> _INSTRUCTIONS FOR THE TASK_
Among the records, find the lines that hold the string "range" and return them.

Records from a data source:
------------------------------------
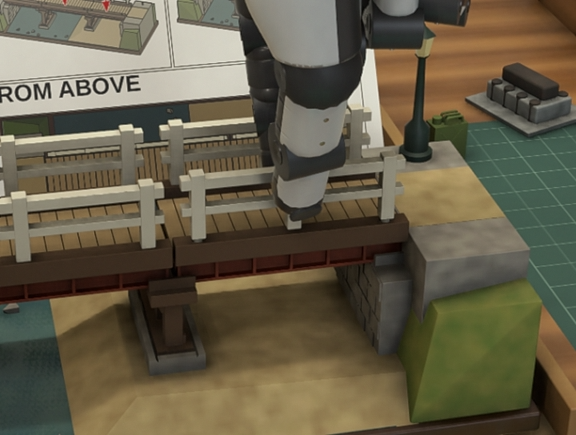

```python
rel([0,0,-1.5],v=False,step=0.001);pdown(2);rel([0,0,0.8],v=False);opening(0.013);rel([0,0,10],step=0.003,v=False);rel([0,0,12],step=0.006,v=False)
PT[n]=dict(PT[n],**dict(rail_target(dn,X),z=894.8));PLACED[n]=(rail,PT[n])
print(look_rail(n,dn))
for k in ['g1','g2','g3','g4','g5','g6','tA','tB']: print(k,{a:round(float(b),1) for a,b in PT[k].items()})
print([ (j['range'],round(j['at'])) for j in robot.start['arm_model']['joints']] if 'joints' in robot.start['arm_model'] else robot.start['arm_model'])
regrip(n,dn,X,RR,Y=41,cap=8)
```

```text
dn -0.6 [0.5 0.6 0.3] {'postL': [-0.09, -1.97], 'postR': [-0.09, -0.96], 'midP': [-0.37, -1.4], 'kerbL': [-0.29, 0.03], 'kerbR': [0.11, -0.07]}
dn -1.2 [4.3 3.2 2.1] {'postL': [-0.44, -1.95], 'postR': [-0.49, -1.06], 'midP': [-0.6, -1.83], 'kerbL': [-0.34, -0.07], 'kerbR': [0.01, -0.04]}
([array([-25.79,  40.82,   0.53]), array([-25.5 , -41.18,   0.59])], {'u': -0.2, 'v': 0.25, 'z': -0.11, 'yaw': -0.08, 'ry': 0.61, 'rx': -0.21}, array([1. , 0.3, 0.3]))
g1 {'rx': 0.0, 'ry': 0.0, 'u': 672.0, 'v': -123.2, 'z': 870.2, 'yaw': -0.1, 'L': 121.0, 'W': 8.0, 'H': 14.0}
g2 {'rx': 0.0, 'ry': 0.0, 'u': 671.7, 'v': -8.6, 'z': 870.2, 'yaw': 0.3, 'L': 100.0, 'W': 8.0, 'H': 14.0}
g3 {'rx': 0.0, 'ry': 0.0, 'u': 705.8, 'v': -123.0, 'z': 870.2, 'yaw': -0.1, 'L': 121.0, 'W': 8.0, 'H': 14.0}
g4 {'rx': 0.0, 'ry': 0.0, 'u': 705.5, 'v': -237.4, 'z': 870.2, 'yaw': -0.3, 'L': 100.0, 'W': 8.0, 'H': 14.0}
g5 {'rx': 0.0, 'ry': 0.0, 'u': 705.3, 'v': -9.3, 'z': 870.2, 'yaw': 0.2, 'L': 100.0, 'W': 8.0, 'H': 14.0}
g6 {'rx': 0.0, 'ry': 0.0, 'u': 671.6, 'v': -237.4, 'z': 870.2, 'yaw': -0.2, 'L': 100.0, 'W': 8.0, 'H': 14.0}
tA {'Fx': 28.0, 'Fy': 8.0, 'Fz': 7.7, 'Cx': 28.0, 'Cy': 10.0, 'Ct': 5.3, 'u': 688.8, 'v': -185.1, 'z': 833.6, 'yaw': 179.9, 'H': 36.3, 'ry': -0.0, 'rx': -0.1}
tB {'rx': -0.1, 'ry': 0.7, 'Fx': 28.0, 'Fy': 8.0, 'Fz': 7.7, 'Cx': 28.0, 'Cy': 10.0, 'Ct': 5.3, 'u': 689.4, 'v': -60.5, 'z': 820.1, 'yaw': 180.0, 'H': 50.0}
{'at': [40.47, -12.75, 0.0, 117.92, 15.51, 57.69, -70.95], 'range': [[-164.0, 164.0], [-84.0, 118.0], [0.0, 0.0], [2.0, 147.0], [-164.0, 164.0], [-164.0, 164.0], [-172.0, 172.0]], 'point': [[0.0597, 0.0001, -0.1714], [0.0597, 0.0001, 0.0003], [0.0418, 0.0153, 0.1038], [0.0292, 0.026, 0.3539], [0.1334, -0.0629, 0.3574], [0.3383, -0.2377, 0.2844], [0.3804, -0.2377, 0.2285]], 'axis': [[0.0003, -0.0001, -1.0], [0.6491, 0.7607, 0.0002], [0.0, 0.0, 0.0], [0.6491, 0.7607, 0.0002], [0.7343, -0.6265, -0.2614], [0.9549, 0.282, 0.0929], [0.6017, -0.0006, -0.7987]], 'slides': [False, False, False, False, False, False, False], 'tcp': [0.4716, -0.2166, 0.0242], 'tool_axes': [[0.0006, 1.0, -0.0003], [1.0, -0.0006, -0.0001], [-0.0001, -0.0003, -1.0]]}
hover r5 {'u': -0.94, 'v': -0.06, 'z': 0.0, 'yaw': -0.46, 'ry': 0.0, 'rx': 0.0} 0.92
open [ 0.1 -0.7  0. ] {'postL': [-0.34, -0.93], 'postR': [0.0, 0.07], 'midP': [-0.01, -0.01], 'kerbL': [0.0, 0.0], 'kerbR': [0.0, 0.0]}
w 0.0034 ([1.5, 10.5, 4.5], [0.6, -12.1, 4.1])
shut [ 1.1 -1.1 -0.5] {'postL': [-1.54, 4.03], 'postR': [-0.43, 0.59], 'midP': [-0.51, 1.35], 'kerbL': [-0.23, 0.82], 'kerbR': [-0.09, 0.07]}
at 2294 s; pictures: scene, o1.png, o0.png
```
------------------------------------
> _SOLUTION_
print([ (j['range'],round(j['at'])) for j in robot.start['arm_model']['joints']] if 'joints' in robot.start['arm_model'] else robot.start['arm_model'])
{'at': [40.47, -12.75, 0.0, 117.92, 15.51, 57.69, -70.95], 'range': [[-164.0, 164.0], [-84.0, 118.0], [0.0, 0.0], [2.0, 147.0], [-164.0, 164.0], [-164.0, 164.0], [-172.0, 172.0]], 'point': [[0.0597, 0.0001, -0.1714], [0.0597, 0.0001, 0.0003], [0.0418, 0.0153, 0.1038], [0.0292, 0.026, 0.3539], [0.1334, -0.0629, 0.3574], [0.3383, -0.2377, 0.2844], [0.3804, -0.2377, 0.2285]], 'axis': [[0.0003, -0.0001, -1.0], [0.6491, 0.7607, 0.0002], [0.0, 0.0, 0.0], [0.6491, 0.7607, 0.0002], [0.7343, -0.6265, -0.2614], [0.9549, 0.282, 0.0929], [0.6017, -0.0006, -0.7987]], 'slides': [False, False, False, False, False, False, False], 'tcp': [0.4716, -0.2166, 0.0242], 'tool_axes': [[0.0006, 1.0, -0.0003], [1.0, -0.0006, -0.0001], [-0.0001, -0.0003, -1.0]]}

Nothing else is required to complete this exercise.